Tidak ada catatan pasti kapan pembuatan perahu di Pagatan dimulai. Jika mengacu pada Kampung Pejala, diprediksi dimulai pada 1920, saat kampung Pejala dibuka oleh Kepala Desa La Suke.
Sebelum Kampung Pejala berdiri, orang Bugis secara perorangan di pesisir Tanah Bumbu sudah menguasai teknologi pembuatan perahu sejak abad ke-19.
Tahun 1811-1816, Alexander Hare membuat perahu besar dengan tenaga ahli khusus. Ia adalah pedagang Inggris, sekaligus raja Kerajaan Maluka di Banjarmasin.
Hare meniru teknik pembuatan perahu besar dari penduduk Kalimantan Tenggara di wilayah Selatan dan Timur pesisir. Umumnya, wilayah itu dimukimi orang-orang suku Bugis.
Berdasarkan catatan Mantan Gubernur Jenderal Hindia Belanda pada abad ke-19 Jean Chrétien Baud, Hare tidak merekrut tenaga kerja Bugis. Ia hanya mendatangkan tenaga kerja dari pantai utara Jawa.
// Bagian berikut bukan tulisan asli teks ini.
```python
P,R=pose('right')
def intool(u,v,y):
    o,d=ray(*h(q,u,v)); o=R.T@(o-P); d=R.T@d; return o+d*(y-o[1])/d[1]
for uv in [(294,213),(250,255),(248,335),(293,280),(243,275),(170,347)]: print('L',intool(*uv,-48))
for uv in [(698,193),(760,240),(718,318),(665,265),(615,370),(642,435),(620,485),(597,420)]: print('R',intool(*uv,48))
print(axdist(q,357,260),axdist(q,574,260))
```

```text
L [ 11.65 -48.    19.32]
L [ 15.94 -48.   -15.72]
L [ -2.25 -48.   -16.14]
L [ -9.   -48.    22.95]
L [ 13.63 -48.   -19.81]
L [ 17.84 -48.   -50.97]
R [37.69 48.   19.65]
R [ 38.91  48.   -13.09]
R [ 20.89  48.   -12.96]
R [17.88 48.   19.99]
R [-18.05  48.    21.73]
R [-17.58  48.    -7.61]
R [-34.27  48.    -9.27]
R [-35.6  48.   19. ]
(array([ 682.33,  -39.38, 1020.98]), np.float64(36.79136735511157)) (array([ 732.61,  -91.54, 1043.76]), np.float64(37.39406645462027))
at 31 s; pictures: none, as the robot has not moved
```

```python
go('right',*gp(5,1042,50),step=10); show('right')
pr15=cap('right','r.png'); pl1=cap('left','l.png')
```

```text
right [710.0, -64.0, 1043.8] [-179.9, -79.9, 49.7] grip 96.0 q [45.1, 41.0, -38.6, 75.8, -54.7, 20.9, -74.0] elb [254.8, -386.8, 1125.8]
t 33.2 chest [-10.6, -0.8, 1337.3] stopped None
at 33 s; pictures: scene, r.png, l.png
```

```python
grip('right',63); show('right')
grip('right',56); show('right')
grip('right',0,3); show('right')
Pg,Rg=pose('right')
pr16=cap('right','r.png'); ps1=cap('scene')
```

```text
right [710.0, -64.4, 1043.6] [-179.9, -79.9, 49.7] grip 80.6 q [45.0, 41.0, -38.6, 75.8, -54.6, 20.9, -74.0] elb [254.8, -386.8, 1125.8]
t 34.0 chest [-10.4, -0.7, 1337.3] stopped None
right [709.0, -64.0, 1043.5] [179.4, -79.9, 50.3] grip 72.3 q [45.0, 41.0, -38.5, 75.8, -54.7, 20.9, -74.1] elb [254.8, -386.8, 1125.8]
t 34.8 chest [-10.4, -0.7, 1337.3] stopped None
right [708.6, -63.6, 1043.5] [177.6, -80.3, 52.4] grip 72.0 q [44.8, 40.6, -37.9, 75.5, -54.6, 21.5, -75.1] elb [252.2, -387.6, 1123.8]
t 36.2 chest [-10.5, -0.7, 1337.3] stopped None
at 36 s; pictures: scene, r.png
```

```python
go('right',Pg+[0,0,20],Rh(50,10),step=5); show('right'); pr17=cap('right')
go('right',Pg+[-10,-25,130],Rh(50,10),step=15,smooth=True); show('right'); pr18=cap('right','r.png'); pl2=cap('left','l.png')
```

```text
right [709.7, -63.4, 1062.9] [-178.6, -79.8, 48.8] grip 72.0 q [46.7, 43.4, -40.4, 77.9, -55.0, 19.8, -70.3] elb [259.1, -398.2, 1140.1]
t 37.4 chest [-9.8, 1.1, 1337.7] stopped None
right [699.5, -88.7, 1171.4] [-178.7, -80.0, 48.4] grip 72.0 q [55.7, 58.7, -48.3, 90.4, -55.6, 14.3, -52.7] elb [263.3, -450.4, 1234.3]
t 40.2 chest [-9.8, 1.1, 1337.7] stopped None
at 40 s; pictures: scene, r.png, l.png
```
Menurut Syarifuddin dalam Perahu Bugis Pagatan (1992), Perahu Pejala terbuat dari kayu damar putih. Ada pula Perahu Ambing yang terbuat dari kayu bungur, damar putih, dan halaban. Halaban juga digunakan untuk bahan baku arang.
Sementara bahan baku pembuatan Perahu Bugis adalah dari kayu jati atau bangkirai. Menurut Kementerian Kehutanan, kayu asli Kalimantan ini memiliki tingkat kekuatan setara kayu jati.
Namun, karena tak tahan air tawar, perahu berbahan bangkirai hanya digunakan saat melintas air asin. Dosen sejarah FKIP Universitas Lambung Mangkurat (ULM), Mansyur mengatakan perahu Bugis Pagatan dibagi berdasarkan fungsi.
Perahu sampang menjadi satu-satunya jenis perahu untuk transportasi sungai yang menghubungkan Kusan Hilir, Kusan Hulu, dan wilayah Batulicin. “Bisa juga digunakan petani ke sawah,” ujarnya.
Adapun di jalur laut Pagatan, dibuat khusus untuk keperluan tertentu sesuai fungsinya. Kapal layar besar digunakan mengarungi laut atau samudera.
Kapal itu biasanya membawa lepa-lepa sebagai sekoci yang diikat di buritan kapal. “Ini dipakai sebagai alat transportasi ke darat atau pantai saat berlabuh di suatu tempat,” katanya.